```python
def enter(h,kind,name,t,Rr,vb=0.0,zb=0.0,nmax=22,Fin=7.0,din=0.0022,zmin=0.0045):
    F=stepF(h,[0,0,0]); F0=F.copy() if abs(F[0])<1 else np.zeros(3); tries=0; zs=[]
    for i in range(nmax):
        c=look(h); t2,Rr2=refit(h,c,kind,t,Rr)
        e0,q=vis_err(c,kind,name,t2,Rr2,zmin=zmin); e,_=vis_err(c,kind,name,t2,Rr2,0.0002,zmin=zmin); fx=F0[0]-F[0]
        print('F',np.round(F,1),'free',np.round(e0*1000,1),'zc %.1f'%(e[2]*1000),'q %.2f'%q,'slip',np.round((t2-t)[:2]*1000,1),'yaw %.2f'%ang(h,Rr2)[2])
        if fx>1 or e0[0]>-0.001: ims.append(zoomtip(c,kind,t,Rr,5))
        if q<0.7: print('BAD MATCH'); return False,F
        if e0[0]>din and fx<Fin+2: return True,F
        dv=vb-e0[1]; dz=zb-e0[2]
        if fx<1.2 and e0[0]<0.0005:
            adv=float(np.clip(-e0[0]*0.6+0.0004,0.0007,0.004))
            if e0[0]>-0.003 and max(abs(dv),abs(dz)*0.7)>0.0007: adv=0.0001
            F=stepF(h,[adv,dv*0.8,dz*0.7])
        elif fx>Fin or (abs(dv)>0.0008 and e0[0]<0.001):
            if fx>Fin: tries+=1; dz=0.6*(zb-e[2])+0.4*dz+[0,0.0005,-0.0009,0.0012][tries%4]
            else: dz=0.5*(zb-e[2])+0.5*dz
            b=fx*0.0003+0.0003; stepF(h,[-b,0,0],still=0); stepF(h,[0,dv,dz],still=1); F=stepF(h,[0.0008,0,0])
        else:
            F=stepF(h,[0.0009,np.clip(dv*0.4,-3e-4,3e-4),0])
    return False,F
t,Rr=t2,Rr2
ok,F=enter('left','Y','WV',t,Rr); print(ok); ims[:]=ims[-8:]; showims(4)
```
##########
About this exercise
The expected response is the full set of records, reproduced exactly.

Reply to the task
```python
def enter(h,kind,name,t,Rr,vb=0.0,zb=0.0,nmax=22,Fin=7.0,din=0.0022,zmin=0.0045):
    F=stepF(h,[0,0,0]); F0=F.copy() if abs(F[0])<1 else np.zeros(3); tries=0; zs=[]
    for i in range(nmax):
        c=look(h); t2,Rr2=refit(h,c,kind,t,Rr)
        e0,q=vis_err(c,kind,name,t2,Rr2,zmin=zmin); e,_=vis_err(c,kind,name,t2,Rr2,0.0002,zmin=zmin); fx=F0[0]-F[0]
        print('F',np.round(F,1),'free',np.round(e0*1000,1),'zc %.1f'%(e[2]*1000),'q %.2f'%q,'slip',np.round((t2-t)[:2]*1000,1),'yaw %.2f'%ang(h,Rr2)[2])
        if fx>1 or e0[0]>-0.001: ims.append(zoomtip(c,kind,t,Rr,5))
        if q<0.7: print('BAD MATCH'); return False,F
        if e0[0]>din and fx<Fin+2: return True,F
        dv=vb-e0[1]; dz=zb-e0[2]
        if fx<1.2 and e0[0]<0.0005:
            adv=float(np.clip(-e0[0]*0.6+0.0004,0.0007,0.004))
            if e0[0]>-0.003 and max(abs(dv),abs(dz)*0.7)>0.0007: adv=0.0001
            F=stepF(h,[adv,dv*0.8,dz*0.7])
        elif fx>Fin or (abs(dv)>0.0008 and e0[0]<0.001):
            if fx>Fin: tries+=1; dz=0.6*(zb-e[2])+0.4*dz+[0,0.0005,-0.0009,0.0012][tries%4]
            else: dz=0.5*(zb-e[2])+0.5*dz
            b=fx*0.0003+0.0003; stepF(h,[-b,0,0],still=0); stepF(h,[0,dv,dz],still=1); F=stepF(h,[0.0008,0,0])
        else:
            F=stepF(h,[0.0009,np.clip(dv*0.4,-3e-4,3e-4),0])
    return False,F
t,Rr=t2,Rr2
ok,F=enter('left','Y','WV',t,Rr); print(ok); ims[:]=ims[-8:]; showims(4)
```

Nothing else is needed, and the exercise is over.